In our experiments, we used the low toxicity protocol, where a high-dose of Cy is followed by AHSCT and next additional low-dose of Cy is administered, to eliminate the surviving autoreactive T cells (Luznik et al. 2012).

Results from our experiments clearly showed, that applied therapy emerged with differentiation of microglia towards M2, anti-inflammatory phenotype. This may be due to the direct effect of Cy on microglia, or indirect by decreasing the infiltration of the immune cells from the periphery. This benefits not only from the inhibition of inflammation but also from promoting the repair process. Microglia have been shown to influence the oligodendrocytes, which are responsible for the remyelination of demyelinated axons. Resting microglia and M2 cells support oligodendrocyte differentiation what is favorable for remyelination, while after activation, M1 microglia alter oligodendrocyte differentiation, and even stimulate its apoptosis (Cartier et al. 2014; Domingues et al. 2016; Miron et al. 2013).

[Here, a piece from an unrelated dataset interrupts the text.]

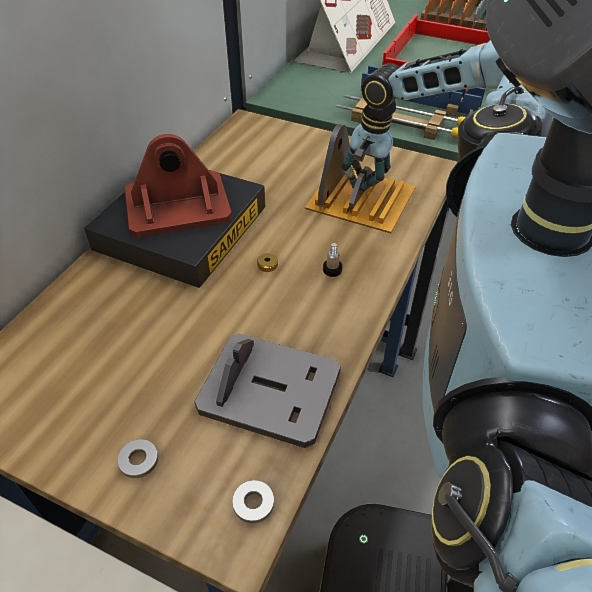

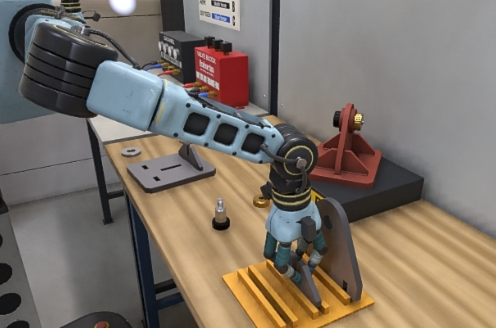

There are some limitations of our study. It should be stated, that in the isolated from the euthanized animal tissue, except for the cells of the tissue itself, there will be some cells present in the blood vessels, thus the peripheral immune cells. Those will became the part of the cells subjected to analysis. Further, only a few microglial markers were used to assess the microglia phenotype. Our study was the preliminary research aiming to analyze the possible changes in the microglia phenotype, which reflects the immune activity in the CNS depending on the treatment protocol applied. Those had two variables; the time of the treatment application, and the presence/absence of an additional low dose of Cy. This resulted in great number of experimental groups to analyze. Nevertheless, results clearly showed that treatment during the symptomatic phase of the EAE is more beneficial, and further, more detailed analysis is needed.

To conclude, microglia, as the resident immune cells, participate in the inflammatory processes in the CNS accompanying neurodegenerative diseases such as MS. Differential phenotype of pro- or anti-inflammatory characteristic ensures the engagement of microglia both in the active phase of the disease, but also may contribute to repair and remyelination of surrounding tissue after the inflammation resolution. This underlines the importance of the therapies which influence the microglia and may change their phenotype towards M2, what would be beneficial not only for inhibiting the immune process but also for tissue regeneration.